In recent years, the political content of sports broadcasts has increased. Politicisation had always threatened Clown World sports, but it erupted in 2016 when Colin Kaepernick, quarterback for the San Francisco 49ers American football team, started kneeling instead of standing for the pre-game rendition of the American national anthem.

Kaepernick explained: “I am not going to stand up to show pride in a flag for a country that oppresses black people and people of color.” This move created a wave of protest both against and in favour. Pretty soon, people started forgetting about the sport, and focusing on the politics instead.

The politicisation of sport in Clown World might have hit a peak this year with many NBA players also choosing to take a knee during the pre-game national anthem. Even soccer players in England were drawn into showing support for the Black Lives Matter movement, either by taking a pre-game knee or by wearing the phrase on their matchday shirts.

Sports as far away as New Zealand have been pozzed by this trend. The logo of the Crusaders rugby team was changed in 2019, from a strikingly monochrome sword-and-shield-wielding Crusader to a design that looks like two dildoes glued together. Supposedly this was to appease the local Muslim community after the Christchurch mosque shootings in March that year.

The result of all of this politicisation is record low viewing figures. The three least-watched NBA finals matches since 1987 all took place in 2020. Major league baseball viewership also declined sharply this year. The mixing of politics with sport has seen people reject sport in general – a tragic irony if one considers that social sport is one of the best possible ways to build cultural bonds between different races.

The television and film industry has also been pozzed by the push for inclusivity. Although both television and film have been heavily influenced by politics from the very beginning – mostly owing to the propaganda potential of those media – things have become much worse in recent years.

From now on, you won’t be able to win an Oscar unless your film ticks all the diversity boxes. Films that aren’t diverse enough will simply be excluded from consideration. Even more blatant was when the British Broadcasting Corporation offered an internship that was only available to non-white people. White erasure is going full swing in Western film and television.

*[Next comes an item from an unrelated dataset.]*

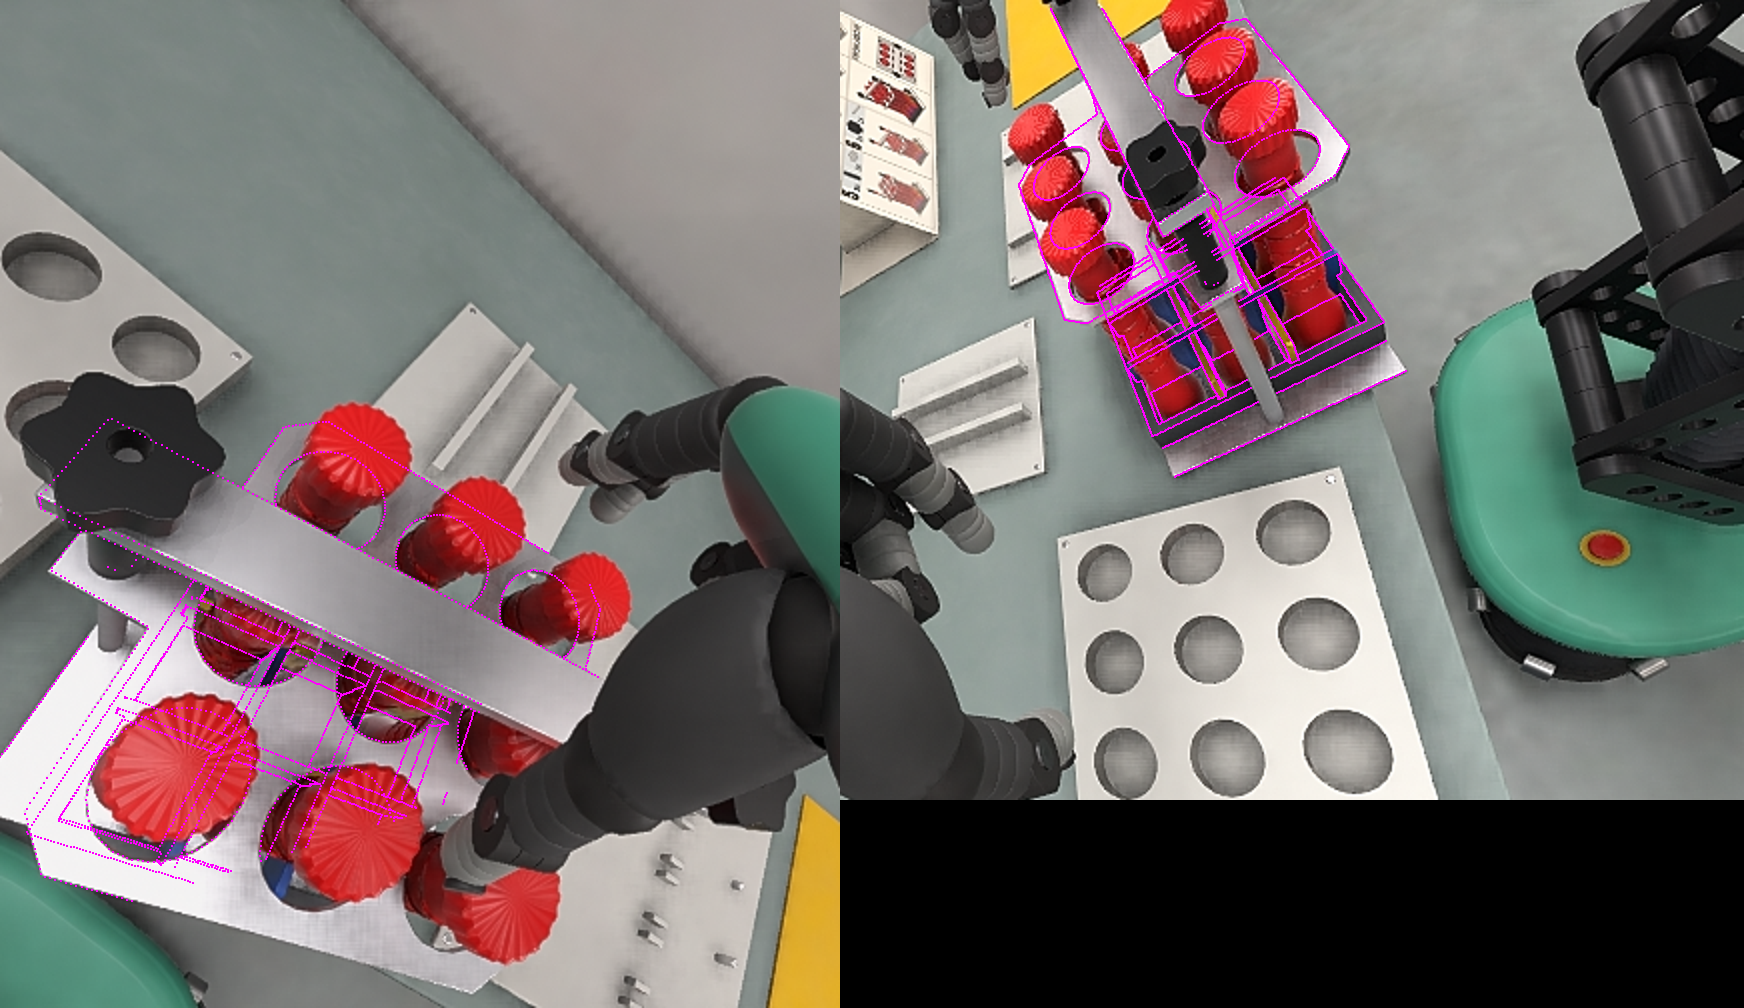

Finding alternative sources of entertainment to sports, film and television has not been easy. There was a brief window of time, near the end of the Golden Age of the Internet, when YouTube and FaceBook were the superior media. Today, thanks to the televisionisation of both, people have had to look even further afield for decent entertainment.

Video games haven’t escaped politicisation. Games like Tomb Raider, The Last of Us Part 2 and Dead or Alive have seen attempts to manipulate the developers into shrinking the size of the breasts on the female characters. Civilization VI has seen female characters shoehorned in at the expense of far greater male ones, such as Napoleon. Even tabletop card games like Magic: the Gathering are pozzed (although this happened more because of profit-seeking than politics).

The inevitable result of not being able to find gratifying entertainment is destructive boredom. There is surely a direct link between the current crapness of sports entertainment, film and television on the one hand, and the boredom-fuelled chaos that has seen several American cities crippled by riots on the other. The cost of the bread and circuses winding up in Clown World is social unrest.

The great thing about Magic: the Gathering is that you can literally gather with friends in a building somewhere and entertain each other by playing a game that doesn’t have advertisements or political statements all through it. Perhaps the solution to boredom in Clown World is to go back to the pre-radio era model, the pre-mass media model, where people from a certain area gather together to play cards, drink, sing, crack jokes and talk shit.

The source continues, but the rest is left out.